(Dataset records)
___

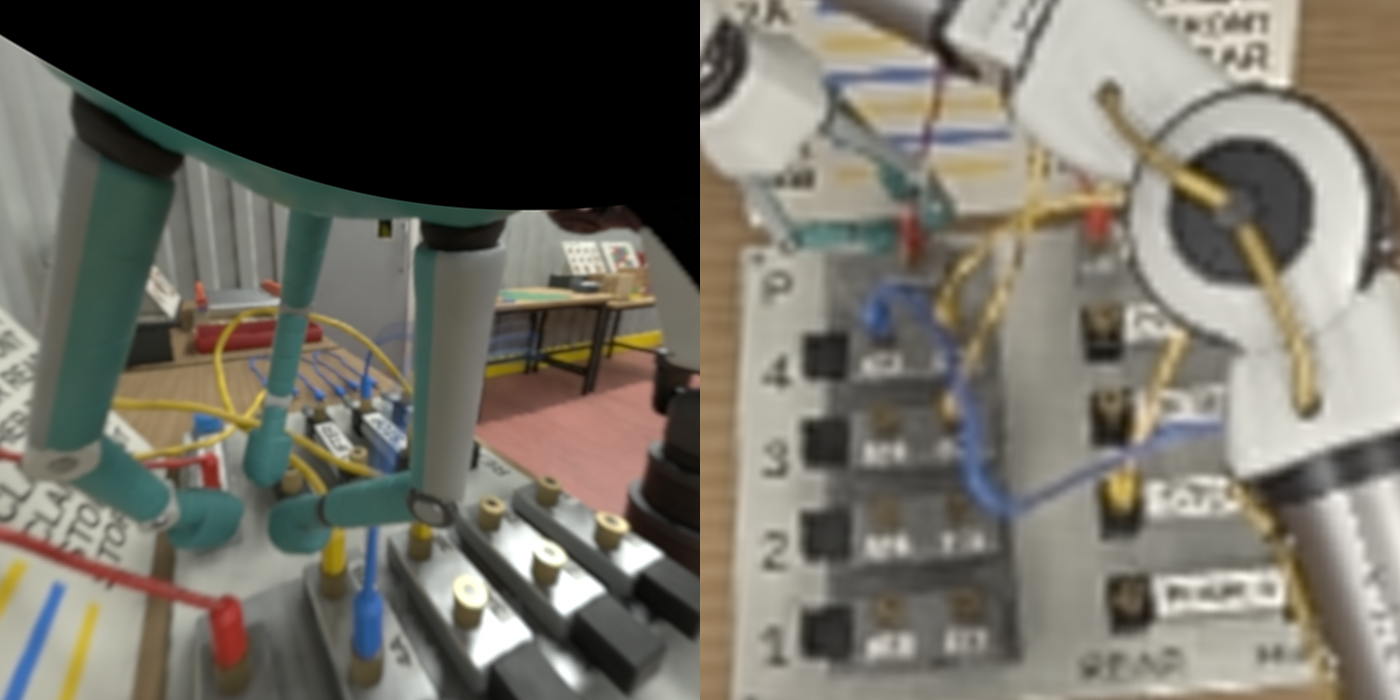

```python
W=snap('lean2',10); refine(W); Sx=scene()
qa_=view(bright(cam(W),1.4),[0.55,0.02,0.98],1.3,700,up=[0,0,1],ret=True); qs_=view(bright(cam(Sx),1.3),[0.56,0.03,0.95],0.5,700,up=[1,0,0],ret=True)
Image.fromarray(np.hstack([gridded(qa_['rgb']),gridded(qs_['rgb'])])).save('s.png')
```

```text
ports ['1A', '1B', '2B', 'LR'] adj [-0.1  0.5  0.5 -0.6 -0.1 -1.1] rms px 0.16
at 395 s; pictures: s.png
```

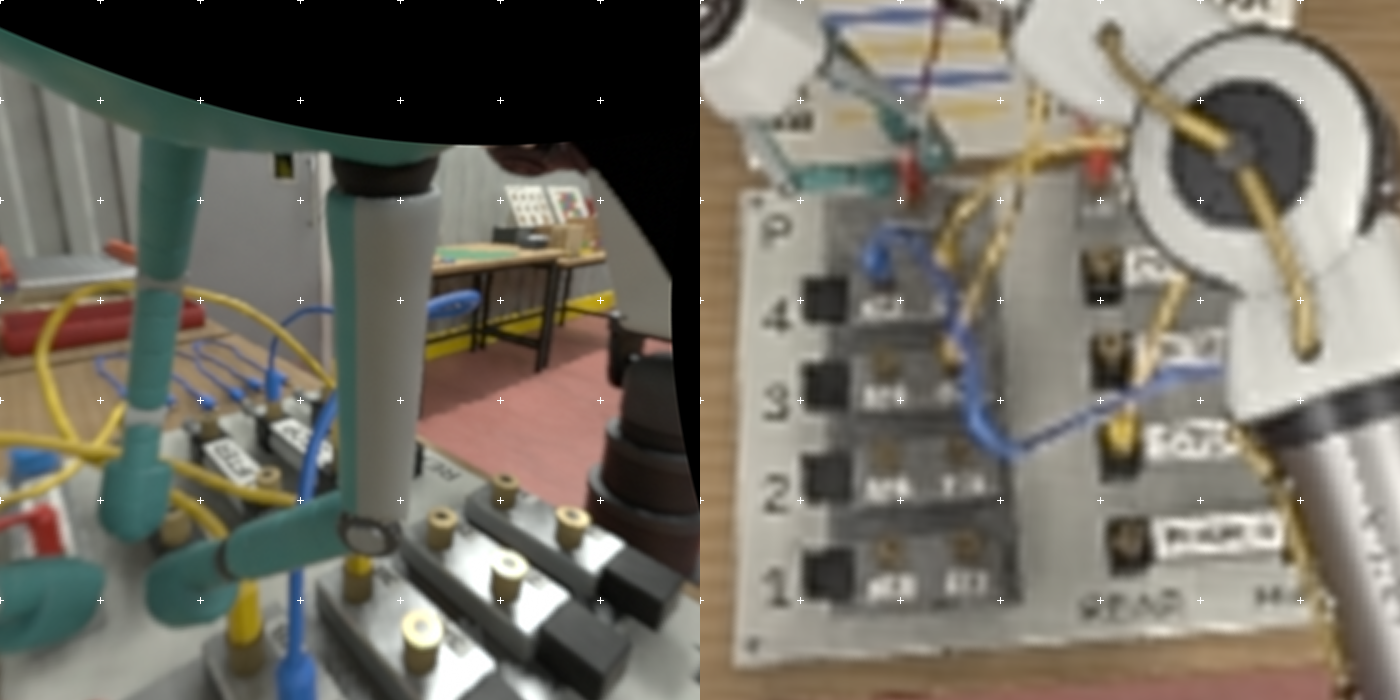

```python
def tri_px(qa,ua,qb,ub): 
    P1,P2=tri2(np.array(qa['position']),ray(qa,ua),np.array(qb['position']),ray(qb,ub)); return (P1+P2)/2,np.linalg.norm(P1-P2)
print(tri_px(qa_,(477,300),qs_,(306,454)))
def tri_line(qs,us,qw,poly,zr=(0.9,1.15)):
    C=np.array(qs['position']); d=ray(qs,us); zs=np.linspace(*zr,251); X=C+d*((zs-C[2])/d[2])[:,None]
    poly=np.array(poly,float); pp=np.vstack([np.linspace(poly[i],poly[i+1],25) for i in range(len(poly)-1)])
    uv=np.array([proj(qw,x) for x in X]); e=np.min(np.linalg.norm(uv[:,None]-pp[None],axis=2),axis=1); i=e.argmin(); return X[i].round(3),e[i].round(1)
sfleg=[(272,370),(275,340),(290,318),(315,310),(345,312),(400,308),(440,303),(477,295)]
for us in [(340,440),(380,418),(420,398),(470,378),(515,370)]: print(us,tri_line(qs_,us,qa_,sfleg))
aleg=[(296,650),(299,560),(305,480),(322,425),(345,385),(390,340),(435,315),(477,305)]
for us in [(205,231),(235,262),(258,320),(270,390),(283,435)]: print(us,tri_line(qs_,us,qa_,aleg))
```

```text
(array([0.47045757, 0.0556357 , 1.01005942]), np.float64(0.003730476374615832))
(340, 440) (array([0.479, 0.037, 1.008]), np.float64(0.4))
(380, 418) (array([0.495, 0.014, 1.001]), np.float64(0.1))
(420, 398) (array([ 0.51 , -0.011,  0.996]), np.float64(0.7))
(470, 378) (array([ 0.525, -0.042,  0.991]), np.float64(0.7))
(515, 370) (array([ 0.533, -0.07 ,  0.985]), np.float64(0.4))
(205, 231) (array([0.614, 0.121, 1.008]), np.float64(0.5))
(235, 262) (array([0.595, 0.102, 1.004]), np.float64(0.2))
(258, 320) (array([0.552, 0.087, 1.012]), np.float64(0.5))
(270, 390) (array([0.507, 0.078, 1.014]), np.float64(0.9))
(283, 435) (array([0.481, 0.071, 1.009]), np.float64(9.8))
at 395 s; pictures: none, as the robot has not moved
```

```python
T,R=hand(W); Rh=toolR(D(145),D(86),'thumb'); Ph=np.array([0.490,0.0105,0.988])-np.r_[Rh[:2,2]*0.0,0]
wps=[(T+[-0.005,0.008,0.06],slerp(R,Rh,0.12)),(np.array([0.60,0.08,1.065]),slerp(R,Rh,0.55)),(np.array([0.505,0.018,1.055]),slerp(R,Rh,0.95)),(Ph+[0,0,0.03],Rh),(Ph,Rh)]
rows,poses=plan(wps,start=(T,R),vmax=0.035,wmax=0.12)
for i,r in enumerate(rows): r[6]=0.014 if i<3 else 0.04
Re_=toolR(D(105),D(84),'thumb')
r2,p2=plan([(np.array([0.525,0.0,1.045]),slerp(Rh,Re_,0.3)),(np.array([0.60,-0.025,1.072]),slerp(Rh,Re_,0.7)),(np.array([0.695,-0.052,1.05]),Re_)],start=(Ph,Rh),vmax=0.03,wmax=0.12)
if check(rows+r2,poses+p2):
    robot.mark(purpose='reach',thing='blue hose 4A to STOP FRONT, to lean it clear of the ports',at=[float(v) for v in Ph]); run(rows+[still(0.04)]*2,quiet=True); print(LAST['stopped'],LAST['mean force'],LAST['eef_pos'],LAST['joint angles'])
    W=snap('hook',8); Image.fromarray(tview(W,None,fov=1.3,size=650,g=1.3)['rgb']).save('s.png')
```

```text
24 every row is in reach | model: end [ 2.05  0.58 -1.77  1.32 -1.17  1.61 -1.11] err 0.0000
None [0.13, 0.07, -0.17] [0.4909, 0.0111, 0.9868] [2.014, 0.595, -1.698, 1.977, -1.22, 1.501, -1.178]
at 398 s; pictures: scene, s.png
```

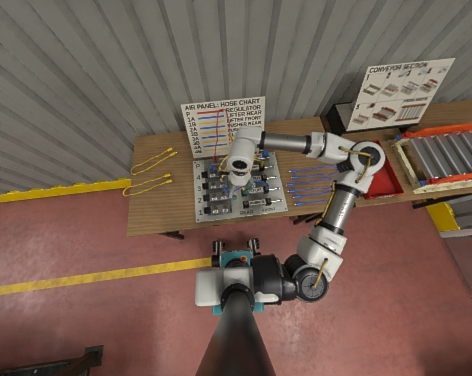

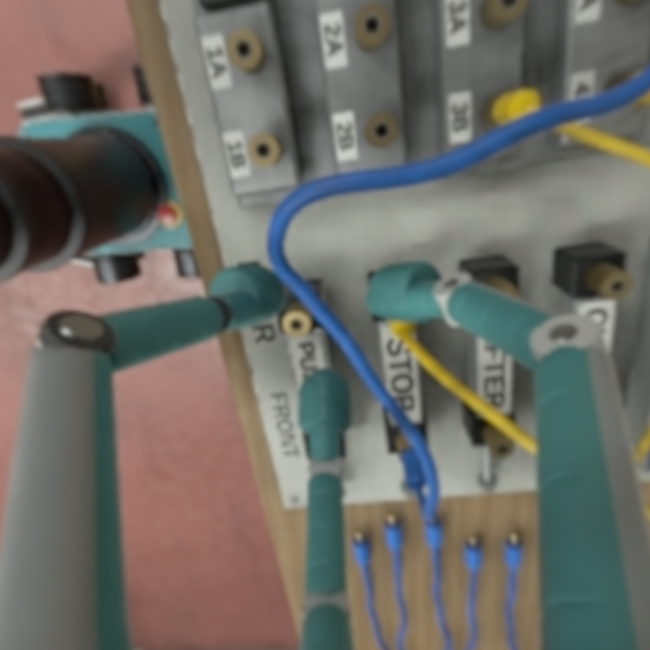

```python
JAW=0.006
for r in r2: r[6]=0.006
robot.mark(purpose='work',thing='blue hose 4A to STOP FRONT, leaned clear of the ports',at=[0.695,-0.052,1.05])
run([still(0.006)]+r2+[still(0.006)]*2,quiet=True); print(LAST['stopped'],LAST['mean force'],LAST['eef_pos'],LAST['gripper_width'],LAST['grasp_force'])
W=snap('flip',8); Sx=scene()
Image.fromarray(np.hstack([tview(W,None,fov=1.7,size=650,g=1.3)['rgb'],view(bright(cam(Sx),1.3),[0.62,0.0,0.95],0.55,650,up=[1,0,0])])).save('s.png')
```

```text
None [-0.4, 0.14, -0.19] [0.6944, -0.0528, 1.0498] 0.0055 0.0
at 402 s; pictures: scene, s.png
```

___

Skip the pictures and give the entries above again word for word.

```python
W=snap('lean2',10); refine(W); Sx=scene()
qa_=view(bright(cam(W),1.4),[0.55,0.02,0.98],1.3,700,up=[0,0,1],ret=True); qs_=view(bright(cam(Sx),1.3),[0.56,0.03,0.95],0.5,700,up=[1,0,0],ret=True)
Image.fromarray(np.hstack([gridded(qa_['rgb']),gridded(qs_['rgb'])])).save('s.png')
```

```text
ports ['1A', '1B', '2B', 'LR'] adj [-0.1  0.5  0.5 -0.6 -0.1 -1.1] rms px 0.16
at 395 s; pictures: s.png
```


```python
def tri_px(qa,ua,qb,ub): 
    P1,P2=tri2(np.array(qa['position']),ray(qa,ua),np.array(qb['position']),ray(qb,ub)); return (P1+P2)/2,np.linalg.norm(P1-P2)
print(tri_px(qa_,(477,300),qs_,(306,454)))
def tri_line(qs,us,qw,poly,zr=(0.9,1.15)):
    C=np.array(qs['position']); d=ray(qs,us); zs=np.linspace(*zr,251); X=C+d*((zs-C[2])/d[2])[:,None]
    poly=np.array(poly,float); pp=np.vstack([np.linspace(poly[i],poly[i+1],25) for i in range(len(poly)-1)])
    uv=np.array([proj(qw,x) for x in X]); e=np.min(np.linalg.norm(uv[:,None]-pp[None],axis=2),axis=1); i=e.argmin(); return X[i].round(3),e[i].round(1)
sfleg=[(272,370),(275,340),(290,318),(315,310),(345,312),(400,308),(440,303),(477,295)]
for us in [(340,440),(380,418),(420,398),(470,378),(515,370)]: print(us,tri_line(qs_,us,qa_,sfleg))
aleg=[(296,650),(299,560),(305,480),(322,425),(345,385),(390,340),(435,315),(477,305)]
for us in [(205,231),(235,262),(258,320),(270,390),(283,435)]: print(us,tri_line(qs_,us,qa_,aleg))
```

```text
(array([0.47045757, 0.0556357 , 1.01005942]), np.float64(0.003730476374615832))
(340, 440) (array([0.479, 0.037, 1.008]), np.float64(0.4))
(380, 418) (array([0.495, 0.014, 1.001]), np.float64(0.1))
(420, 398) (array([ 0.51 , -0.011,  0.996]), np.float64(0.7))
(470, 378) (array([ 0.525, -0.042,  0.991]), np.float64(0.7))
(515, 370) (array([ 0.533, -0.07 ,  0.985]), np.float64(0.4))
(205, 231) (array([0.614, 0.121, 1.008]), np.float64(0.5))
(235, 262) (array([0.595, 0.102, 1.004]), np.float64(0.2))
(258, 320) (array([0.552, 0.087, 1.012]), np.float64(0.5))
(270, 390) (array([0.507, 0.078, 1.014]), np.float64(0.9))
(283, 435) (array([0.481, 0.071, 1.009]), np.float64(9.8))
at 395 s; pictures: none, as the robot has not moved
```

```python
T,R=hand(W); Rh=toolR(D(145),D(86),'thumb'); Ph=np.array([0.490,0.0105,0.988])-np.r_[Rh[:2,2]*0.0,0]
wps=[(T+[-0.005,0.008,0.06],slerp(R,Rh,0.12)),(np.array([0.60,0.08,1.065]),slerp(R,Rh,0.55)),(np.array([0.505,0.018,1.055]),slerp(R,Rh,0.95)),(Ph+[0,0,0.03],Rh),(Ph,Rh)]
rows,poses=plan(wps,start=(T,R),vmax=0.035,wmax=0.12)
for i,r in enumerate(rows): r[6]=0.014 if i<3 else 0.04
Re_=toolR(D(105),D(84),'thumb')
r2,p2=plan([(np.array([0.525,0.0,1.045]),slerp(Rh,Re_,0.3)),(np.array([0.60,-0.025,1.072]),slerp(Rh,Re_,0.7)),(np.array([0.695,-0.052,1.05]),Re_)],start=(Ph,Rh),vmax=0.03,wmax=0.12)
if check(rows+r2,poses+p2):
    robot.mark(purpose='reach',thing='blue hose 4A to STOP FRONT, to lean it clear of the ports',at=[float(v) for v in Ph]); run(rows+[still(0.04)]*2,quiet=True); print(LAST['stopped'],LAST['mean force'],LAST['eef_pos'],LAST['joint angles'])
    W=snap('hook',8); Image.fromarray(tview(W,None,fov=1.3,size=650,g=1.3)['rgb']).save('s.png')
```

```text
24 every row is in reach | model: end [ 2.05  0.58 -1.77  1.32 -1.17  1.61 -1.11] err 0.0000
None [0.13, 0.07, -0.17] [0.4909, 0.0111, 0.9868] [2.014, 0.595, -1.698, 1.977, -1.22, 1.501, -1.178]
at 398 s; pictures: scene, s.png
```



```python
JAW=0.006
for r in r2: r[6]=0.006
robot.mark(purpose='work',thing='blue hose 4A to STOP FRONT, leaned clear of the ports',at=[0.695,-0.052,1.05])
run([still(0.006)]+r2+[still(0.006)]*2,quiet=True); print(LAST['stopped'],LAST['mean force'],LAST['eef_pos'],LAST['gripper_width'],LAST['grasp_force'])
W=snap('flip',8); Sx=scene()
Image.fromarray(np.hstack([tview(W,None,fov=1.7,size=650,g=1.3)['rgb'],view(bright(cam(Sx),1.3),[0.62,0.0,0.95],0.55,650,up=[1,0,0])])).save('s.png')
```

```text
None [-0.4, 0.14, -0.19] [0.6944, -0.0528, 1.0498] 0.0055 0.0
at 402 s; pictures: scene, s.png
```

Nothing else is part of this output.